New Achievements in Evolutionary Computation

New Achievements in Evolutionary Computation

Author: Peter Korosec

Publisher: BoD – Books on Demand

Published: 2010-02-01

Total Pages: 330

ISBN-13: 9533070536

DOWNLOAD EBOOK

Evolutionary computation has been widely used in computer science for decades. Even though it started as far back as the 1960s with simulated evolution, the subject is still evolving. During this time, new metaheuristic optimization approaches, like evolutionary algorithms, genetic algorithms, swarm intelligence, etc., were being developed and new fields of usage in artificial intelligence, machine learning, combinatorial and numerical optimization, etc., were being explored. However, even with so much work done, novel research into new techniques and new areas of usage is far from over. This book presents some new theoretical as well as practical aspects of evolutionary computation.

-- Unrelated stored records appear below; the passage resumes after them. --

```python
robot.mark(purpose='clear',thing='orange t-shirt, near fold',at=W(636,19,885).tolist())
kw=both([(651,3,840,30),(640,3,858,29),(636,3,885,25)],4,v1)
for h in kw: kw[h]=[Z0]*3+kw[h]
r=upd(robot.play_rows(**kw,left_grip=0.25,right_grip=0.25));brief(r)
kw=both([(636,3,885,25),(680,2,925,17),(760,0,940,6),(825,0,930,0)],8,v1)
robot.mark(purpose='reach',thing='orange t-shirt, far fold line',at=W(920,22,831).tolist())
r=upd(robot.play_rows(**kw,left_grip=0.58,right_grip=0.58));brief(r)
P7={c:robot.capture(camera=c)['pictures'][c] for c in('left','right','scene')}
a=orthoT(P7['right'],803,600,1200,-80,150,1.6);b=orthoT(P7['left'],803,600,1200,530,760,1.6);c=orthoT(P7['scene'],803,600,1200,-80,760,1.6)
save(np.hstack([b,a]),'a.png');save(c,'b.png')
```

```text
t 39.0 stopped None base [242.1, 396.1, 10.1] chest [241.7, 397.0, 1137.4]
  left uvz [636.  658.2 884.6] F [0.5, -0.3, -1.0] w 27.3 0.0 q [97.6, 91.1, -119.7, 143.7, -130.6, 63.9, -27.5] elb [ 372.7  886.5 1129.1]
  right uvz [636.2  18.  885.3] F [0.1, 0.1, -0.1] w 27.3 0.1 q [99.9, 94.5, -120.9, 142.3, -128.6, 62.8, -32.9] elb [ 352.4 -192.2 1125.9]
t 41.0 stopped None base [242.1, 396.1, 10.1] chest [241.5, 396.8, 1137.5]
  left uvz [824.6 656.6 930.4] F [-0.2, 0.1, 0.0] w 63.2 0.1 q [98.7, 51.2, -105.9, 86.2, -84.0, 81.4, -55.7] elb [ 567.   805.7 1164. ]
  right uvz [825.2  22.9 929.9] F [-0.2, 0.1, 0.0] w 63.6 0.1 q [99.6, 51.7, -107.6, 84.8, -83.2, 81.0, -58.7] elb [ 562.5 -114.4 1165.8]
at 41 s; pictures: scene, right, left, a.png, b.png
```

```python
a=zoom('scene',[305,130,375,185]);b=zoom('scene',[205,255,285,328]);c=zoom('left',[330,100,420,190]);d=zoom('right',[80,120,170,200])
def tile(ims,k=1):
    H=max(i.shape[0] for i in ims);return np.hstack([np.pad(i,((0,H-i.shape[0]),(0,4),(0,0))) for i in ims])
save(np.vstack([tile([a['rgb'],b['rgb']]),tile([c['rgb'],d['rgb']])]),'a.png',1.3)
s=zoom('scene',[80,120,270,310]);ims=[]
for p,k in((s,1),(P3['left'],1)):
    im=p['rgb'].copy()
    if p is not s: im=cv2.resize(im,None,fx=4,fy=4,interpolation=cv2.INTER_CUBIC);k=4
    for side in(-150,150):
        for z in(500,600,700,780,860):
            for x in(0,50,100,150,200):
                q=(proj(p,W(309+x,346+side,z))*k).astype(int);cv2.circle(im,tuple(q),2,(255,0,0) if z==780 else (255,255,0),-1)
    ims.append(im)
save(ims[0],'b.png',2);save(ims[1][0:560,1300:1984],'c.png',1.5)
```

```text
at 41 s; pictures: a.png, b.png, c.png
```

This book will be of great value to undergraduates, graduate students, researchers in computer science, and anyone else with an interest in learning about the latest developments in evolutionary computation.


Book Synopsis New Achievements in Evolutionary Computation by : Peter Korosec

Download or read book New Achievements in Evolutionary Computation written by Peter Korosec and published by BoD – Books on Demand. This book was released on 2010-02-01 with total page 330 pages. Available in PDF, EPUB and Kindle. Book excerpt: Evolutionary computation has been widely used in computer science for decades. Even though it started as far back as the 1960s with simulated evolution, the subject is still evolving. During this time, new metaheuristic optimization approaches, like evolutionary algorithms, genetic algorithms, swarm intelligence, etc., were being developed and new fields of usage in artificial intelligence, machine learning, combinatorial and numerical optimization, etc., were being explored. However, even with so much work done, novel research into new techniques and new areas of usage is far from over. This book presents some new theoretical as well as practical aspects of evolutionary computation. This book will be of great value to undergraduates, graduate students, researchers in computer science, and anyone else with an interest in learning about the latest developments in evolutionary computation.